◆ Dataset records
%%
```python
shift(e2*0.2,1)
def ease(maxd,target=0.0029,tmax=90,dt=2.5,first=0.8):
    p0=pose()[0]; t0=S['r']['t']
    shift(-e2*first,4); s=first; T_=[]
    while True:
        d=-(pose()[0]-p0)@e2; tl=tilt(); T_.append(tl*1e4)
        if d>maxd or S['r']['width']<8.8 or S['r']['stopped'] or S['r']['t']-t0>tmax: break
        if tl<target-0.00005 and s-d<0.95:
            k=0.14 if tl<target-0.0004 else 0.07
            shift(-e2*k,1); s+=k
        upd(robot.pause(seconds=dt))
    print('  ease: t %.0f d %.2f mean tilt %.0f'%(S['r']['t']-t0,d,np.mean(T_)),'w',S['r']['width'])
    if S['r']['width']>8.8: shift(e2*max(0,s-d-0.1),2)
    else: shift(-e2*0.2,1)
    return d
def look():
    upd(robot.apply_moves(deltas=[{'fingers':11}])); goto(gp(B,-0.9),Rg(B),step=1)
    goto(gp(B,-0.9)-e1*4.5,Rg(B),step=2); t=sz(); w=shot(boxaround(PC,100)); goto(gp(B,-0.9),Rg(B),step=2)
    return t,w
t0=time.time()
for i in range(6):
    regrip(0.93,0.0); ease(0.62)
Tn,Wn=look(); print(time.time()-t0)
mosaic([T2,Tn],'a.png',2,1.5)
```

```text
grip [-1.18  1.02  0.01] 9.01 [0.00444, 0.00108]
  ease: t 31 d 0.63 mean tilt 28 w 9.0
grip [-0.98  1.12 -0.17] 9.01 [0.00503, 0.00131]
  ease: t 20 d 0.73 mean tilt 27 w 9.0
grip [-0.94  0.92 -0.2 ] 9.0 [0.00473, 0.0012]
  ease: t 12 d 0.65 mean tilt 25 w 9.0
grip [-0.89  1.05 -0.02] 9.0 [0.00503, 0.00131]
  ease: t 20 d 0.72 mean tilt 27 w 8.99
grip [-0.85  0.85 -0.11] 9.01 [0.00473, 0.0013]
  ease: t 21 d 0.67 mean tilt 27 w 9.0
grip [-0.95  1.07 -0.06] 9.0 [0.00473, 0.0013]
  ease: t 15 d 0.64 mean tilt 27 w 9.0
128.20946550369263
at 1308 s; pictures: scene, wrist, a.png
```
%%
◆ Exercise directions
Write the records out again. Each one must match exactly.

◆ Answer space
```python
shift(e2*0.2,1)
def ease(maxd,target=0.0029,tmax=90,dt=2.5,first=0.8):
    p0=pose()[0]; t0=S['r']['t']
    shift(-e2*first,4); s=first; T_=[]
    while True:
        d=-(pose()[0]-p0)@e2; tl=tilt(); T_.append(tl*1e4)
        if d>maxd or S['r']['width']<8.8 or S['r']['stopped'] or S['r']['t']-t0>tmax: break
        if tl<target-0.00005 and s-d<0.95:
            k=0.14 if tl<target-0.0004 else 0.07
            shift(-e2*k,1); s+=k
        upd(robot.pause(seconds=dt))
    print('  ease: t %.0f d %.2f mean tilt %.0f'%(S['r']['t']-t0,d,np.mean(T_)),'w',S['r']['width'])
    if S['r']['width']>8.8: shift(e2*max(0,s-d-0.1),2)
    else: shift(-e2*0.2,1)
    return d
def look():
    upd(robot.apply_moves(deltas=[{'fingers':11}])); goto(gp(B,-0.9),Rg(B),step=1)
    goto(gp(B,-0.9)-e1*4.5,Rg(B),step=2); t=sz(); w=shot(boxaround(PC,100)); goto(gp(B,-0.9),Rg(B),step=2)
    return t,w
t0=time.time()
for i in range(6):
    regrip(0.93,0.0); ease(0.62)
Tn,Wn=look(); print(time.time()-t0)
mosaic([T2,Tn],'a.png',2,1.5)
```

```text
grip [-1.18  1.02  0.01] 9.01 [0.00444, 0.00108]
  ease: t 31 d 0.63 mean tilt 28 w 9.0
grip [-0.98  1.12 -0.17] 9.01 [0.00503, 0.00131]
  ease: t 20 d 0.73 mean tilt 27 w 9.0
grip [-0.94  0.92 -0.2 ] 9.0 [0.00473, 0.0012]
  ease: t 12 d 0.65 mean tilt 25 w 9.0
grip [-0.89  1.05 -0.02] 9.0 [0.00503, 0.00131]
  ease: t 20 d 0.72 mean tilt 27 w 8.99
grip [-0.85  0.85 -0.11] 9.01 [0.00473, 0.0013]
  ease: t 21 d 0.67 mean tilt 27 w 9.0
grip [-0.95  1.07 -0.06] 9.0 [0.00473, 0.0013]
  ease: t 15 d 0.64 mean tilt 27 w 9.0
128.20946550369263
at 1308 s; pictures: scene, wrist, a.png
```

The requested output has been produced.